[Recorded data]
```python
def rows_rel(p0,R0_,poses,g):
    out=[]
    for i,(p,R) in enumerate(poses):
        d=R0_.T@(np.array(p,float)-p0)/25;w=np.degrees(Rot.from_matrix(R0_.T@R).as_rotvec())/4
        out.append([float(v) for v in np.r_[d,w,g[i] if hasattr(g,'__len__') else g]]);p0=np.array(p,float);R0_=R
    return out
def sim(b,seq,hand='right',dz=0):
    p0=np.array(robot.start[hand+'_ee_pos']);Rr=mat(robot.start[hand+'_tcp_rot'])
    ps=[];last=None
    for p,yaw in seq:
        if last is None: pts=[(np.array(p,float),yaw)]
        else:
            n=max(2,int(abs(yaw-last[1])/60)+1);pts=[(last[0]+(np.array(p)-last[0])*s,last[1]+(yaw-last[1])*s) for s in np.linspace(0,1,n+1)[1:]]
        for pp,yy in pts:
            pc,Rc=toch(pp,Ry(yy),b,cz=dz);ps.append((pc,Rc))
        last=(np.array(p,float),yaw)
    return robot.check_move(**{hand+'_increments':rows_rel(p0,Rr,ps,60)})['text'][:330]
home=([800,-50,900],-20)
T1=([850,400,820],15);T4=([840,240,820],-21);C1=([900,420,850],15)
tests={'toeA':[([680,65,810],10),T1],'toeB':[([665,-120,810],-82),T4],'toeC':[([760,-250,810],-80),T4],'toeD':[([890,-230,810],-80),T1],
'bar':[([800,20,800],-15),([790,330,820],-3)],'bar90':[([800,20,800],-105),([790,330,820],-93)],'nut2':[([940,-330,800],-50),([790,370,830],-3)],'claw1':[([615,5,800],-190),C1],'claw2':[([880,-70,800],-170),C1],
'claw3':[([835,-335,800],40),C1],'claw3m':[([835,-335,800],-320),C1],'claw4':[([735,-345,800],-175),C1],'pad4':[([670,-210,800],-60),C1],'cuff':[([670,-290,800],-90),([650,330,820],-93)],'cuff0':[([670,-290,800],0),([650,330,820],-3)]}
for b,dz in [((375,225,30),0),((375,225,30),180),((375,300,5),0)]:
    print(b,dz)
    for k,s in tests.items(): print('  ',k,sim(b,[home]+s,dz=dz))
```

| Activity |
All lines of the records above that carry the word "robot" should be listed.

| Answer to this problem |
    p0=np.array(robot.start[hand+'_ee_pos']);Rr=mat(robot.start[hand+'_tcp_rot'])
    return robot.check_move(**{hand+'_increments':rows_rel(p0,Rr,ps,60)})['text'][:330]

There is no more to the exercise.